それは、奥さんが認知症を患ってしまったことを示唆しており、更に、もう普通の社会生活を送れなくなってしまっていることを物語っていた。
「自分の方が先にダメになるとばかり思ってたんだけどね・・・」
「七十を越えるとダメだね・・・あちこちダメになっていくばかりで・・・」
「まったく・・・寂しいもんだね・・・」
男性は、諦め顔でそうつぶやき、悲しそうに足元の犬に視線を落とした。
私も、元気だった頃の奥さんを知っていたので、まったくの他人のようには思えず。
月日の移ろいを薄情にも感じつつ、それに抗えない現実に溜息をついた。
同時に、その様が、自分の老親と重なり、神妙な心持ちに。
生まれ、老い、死にゆくことは人間(生き物)の宿命であり、自然の摂理であることは充分わかっていながらも、この時の流れに、私は、逃れようがない寂しさと切なさを覚えたのだった。
出向いた現場は、街中に建つ小規模の賃貸マンション。
間取りは1K。
独身者用、おそらく投資用のマンション。
暮らしていたのは高齢の男性。
無職で持病もあり、生活保護費を受け取って生活。
そして、ある日のこと、そこで、ひっそりと死を迎えた。
時は、今と同じような寒冷の季節。
夏場と違って、遺体は腐敗溶解することなく乾燥収縮。
鼻を突くような異臭や目を覆いたくなるほどの害虫も発生せず。
床に敷かれた布団に横たわり、敷布団に薄いシミを残しながら、遺体は、ただ静かにミイラ化していった。
故人は、ここに十年余り居住。
生活保護を受けることになったのを機に、このマンションに越してきたよう。
ただ、長く暮らしていた割に、置いてある家財は少量。
家具らしい家具はなく、越してきた当時の段ボール箱をそのまま収納に利用。
TV台もテーブルも段ボール箱。
台所回りには、調理器具らしい調理器具はなく、小さなフライパンと小さな鍋、二~三の皿や椀があるくらい。

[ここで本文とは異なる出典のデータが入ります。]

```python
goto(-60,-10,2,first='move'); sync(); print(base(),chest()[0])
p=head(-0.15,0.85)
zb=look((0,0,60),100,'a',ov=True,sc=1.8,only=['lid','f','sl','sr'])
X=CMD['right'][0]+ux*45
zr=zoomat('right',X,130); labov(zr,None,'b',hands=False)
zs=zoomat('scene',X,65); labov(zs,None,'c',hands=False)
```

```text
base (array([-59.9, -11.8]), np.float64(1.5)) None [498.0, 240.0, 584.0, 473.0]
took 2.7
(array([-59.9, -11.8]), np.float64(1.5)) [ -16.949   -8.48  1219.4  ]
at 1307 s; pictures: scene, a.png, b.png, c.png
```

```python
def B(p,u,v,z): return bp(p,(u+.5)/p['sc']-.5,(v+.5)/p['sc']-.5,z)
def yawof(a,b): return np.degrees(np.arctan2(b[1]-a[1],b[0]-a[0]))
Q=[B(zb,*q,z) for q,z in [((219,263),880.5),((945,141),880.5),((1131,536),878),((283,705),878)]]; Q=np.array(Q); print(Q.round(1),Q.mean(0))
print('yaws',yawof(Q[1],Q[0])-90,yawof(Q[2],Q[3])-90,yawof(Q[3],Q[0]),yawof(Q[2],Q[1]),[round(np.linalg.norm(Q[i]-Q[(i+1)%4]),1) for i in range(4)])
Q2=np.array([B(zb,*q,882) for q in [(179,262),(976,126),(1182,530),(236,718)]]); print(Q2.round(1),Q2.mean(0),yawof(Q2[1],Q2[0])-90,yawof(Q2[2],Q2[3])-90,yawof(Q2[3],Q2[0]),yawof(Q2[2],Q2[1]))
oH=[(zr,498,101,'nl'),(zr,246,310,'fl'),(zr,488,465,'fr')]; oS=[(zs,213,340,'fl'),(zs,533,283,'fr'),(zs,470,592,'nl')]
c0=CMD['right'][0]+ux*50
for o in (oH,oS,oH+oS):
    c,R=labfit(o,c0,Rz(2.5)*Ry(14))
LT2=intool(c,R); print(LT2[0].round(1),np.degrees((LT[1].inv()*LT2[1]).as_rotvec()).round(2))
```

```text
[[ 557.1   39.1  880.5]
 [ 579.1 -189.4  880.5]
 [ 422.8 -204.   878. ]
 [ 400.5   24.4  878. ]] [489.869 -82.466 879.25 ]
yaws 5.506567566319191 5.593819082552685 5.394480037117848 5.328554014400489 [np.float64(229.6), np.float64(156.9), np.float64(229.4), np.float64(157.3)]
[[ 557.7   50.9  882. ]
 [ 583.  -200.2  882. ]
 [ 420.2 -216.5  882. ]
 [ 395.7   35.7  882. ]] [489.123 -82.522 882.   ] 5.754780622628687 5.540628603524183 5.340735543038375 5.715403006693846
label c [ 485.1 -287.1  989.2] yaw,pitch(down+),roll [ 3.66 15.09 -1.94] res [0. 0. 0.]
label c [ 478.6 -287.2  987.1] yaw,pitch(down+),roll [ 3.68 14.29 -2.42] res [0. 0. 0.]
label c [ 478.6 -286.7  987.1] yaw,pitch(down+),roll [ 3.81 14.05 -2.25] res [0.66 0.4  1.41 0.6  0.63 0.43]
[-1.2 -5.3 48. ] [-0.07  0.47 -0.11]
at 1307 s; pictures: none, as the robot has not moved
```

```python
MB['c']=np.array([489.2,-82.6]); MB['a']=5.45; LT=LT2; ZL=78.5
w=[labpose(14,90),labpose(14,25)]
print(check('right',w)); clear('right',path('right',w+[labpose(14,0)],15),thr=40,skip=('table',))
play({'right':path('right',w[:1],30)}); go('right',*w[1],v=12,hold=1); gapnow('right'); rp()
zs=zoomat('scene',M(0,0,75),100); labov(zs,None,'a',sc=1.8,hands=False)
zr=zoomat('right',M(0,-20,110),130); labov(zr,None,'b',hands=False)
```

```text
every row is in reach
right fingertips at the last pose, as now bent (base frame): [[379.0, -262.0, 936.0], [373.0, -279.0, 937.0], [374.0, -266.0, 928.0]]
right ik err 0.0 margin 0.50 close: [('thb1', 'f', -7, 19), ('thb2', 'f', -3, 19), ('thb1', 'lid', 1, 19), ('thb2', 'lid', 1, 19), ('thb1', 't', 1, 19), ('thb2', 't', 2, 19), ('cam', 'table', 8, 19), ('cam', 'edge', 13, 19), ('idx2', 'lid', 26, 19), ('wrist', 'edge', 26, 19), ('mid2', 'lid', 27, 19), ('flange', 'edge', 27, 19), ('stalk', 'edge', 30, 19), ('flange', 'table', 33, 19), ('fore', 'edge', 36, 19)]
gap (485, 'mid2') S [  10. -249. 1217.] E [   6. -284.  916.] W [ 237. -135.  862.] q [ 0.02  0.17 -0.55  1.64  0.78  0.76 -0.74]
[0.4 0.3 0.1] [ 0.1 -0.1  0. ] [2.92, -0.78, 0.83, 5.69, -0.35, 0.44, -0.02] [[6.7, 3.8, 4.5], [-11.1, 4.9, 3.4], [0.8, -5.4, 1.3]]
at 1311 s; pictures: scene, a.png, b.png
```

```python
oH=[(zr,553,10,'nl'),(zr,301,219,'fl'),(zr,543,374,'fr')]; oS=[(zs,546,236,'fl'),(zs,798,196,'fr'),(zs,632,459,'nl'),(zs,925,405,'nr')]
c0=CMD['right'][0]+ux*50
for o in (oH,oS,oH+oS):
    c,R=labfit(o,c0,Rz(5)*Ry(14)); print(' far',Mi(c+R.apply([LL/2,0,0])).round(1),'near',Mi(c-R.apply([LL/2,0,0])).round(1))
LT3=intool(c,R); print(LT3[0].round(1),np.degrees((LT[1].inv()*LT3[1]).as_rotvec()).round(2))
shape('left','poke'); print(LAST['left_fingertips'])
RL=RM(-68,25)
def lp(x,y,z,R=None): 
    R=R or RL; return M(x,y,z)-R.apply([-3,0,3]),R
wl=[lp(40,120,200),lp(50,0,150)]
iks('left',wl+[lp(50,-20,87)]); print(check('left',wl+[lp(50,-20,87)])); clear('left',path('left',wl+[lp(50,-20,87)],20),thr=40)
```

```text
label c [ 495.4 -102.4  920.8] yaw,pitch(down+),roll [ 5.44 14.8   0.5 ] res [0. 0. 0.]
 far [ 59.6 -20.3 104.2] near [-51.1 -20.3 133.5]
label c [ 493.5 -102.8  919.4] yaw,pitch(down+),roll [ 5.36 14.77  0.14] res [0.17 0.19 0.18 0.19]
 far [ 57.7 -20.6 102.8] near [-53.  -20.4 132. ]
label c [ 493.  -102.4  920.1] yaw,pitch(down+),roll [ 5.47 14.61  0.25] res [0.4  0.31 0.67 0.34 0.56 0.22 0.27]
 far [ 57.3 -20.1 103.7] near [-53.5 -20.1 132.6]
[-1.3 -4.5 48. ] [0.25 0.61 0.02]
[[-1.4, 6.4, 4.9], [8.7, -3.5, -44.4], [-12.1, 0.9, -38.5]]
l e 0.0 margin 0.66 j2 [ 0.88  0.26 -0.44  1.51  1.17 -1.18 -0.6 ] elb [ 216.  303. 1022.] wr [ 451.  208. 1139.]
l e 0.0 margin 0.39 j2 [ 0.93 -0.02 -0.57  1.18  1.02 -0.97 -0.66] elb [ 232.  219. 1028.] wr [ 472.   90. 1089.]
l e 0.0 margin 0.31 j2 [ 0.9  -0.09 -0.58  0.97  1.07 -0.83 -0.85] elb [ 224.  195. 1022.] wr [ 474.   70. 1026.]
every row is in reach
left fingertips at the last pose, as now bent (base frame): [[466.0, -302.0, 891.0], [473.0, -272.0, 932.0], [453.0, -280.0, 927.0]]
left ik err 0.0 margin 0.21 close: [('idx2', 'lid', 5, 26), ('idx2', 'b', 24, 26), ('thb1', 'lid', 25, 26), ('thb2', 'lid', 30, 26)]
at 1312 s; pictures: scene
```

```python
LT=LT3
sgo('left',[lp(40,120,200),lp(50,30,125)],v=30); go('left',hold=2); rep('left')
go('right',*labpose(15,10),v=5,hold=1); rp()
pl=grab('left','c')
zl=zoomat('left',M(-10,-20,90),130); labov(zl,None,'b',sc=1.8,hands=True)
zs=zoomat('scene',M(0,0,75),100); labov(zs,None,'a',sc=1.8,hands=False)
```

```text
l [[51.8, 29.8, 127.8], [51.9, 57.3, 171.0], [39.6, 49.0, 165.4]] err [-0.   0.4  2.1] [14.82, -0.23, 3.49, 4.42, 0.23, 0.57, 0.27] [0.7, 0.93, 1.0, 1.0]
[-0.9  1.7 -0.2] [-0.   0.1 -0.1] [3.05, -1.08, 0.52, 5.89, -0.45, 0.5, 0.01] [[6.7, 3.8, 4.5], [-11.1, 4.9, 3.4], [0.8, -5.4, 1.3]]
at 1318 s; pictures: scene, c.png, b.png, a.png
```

冷蔵庫の中も生鮮食品はほとんどなく、若干の調味料と飲料があるくらい。
こまめに自炊していたような雰囲気はなく、たまには、美味しいものを食べていたような雰囲気もなく。
とにかく、余計なことはせず、余計なモノは買わず、シンプルな生活を貫いていたようだった。
しかし、部屋には、その全体に漂う“味気ない生活”を払拭するモノがあった。
それは、台所の隅に並べられた焼酎の大ボトル。
それだけは、雰囲気を異にしていた。
どれだけの保護費を受け取っていたのか知る由もなかったが、質素な生活をしながらも酒だけは飲みたかったのだろう。
おそらく、のっぺりした日々の細やかな楽しみにしていたのだろう。
「せっかく生きてるんだから、ちょっとでも楽しみがあった方がいいよな・・・」
もともと、生活保護受給者が酒を飲んだりタバコを吸ったりギャンブルをしたりすることを快く思わない私だが、整然と並べられた焼酎ボトルには何ともホッとするものを感じた。
七十数年、故人がどんな人生を歩いてきたのか、私は知る由もなかった。
ただ、一人一人の人生には一人一人のドラマがあるように、故人の人生にもドラマがあったはず。
故人には娘がいた。
しかし、完全な絶縁状態。
相続を放棄したことはもちろん、遺骨の引き取りも拒否したそう。
もちろん、それは、相応の経緯と理由があってのことのはず。
何の証もなかったが、私には、その原因が故人側にあったことを想像する方が合理的に思われた。
ここに越してきて以降、最期の十年余りは、楽しく賑やかなものではなかったことは容易に想像できた。
家族とも別離し、自分を必要としてくれる人もおらず、人付き合いもせず、ただただ一人で、終わりがありながらも終わりが見えない日々をやり過ぎしてきたであろう故人。
毎年 毎年、クリスマスも、大晦日も、正月も、多分、一人で質素に過ごしてきたのだろう。
自分が納得しようがしまいが、その現実を受け入れるしかなかったのだろう。
孤独を意識するとツラいから、「一人の方が気楽」として、余計なことは考えないようにしていたかもしれない。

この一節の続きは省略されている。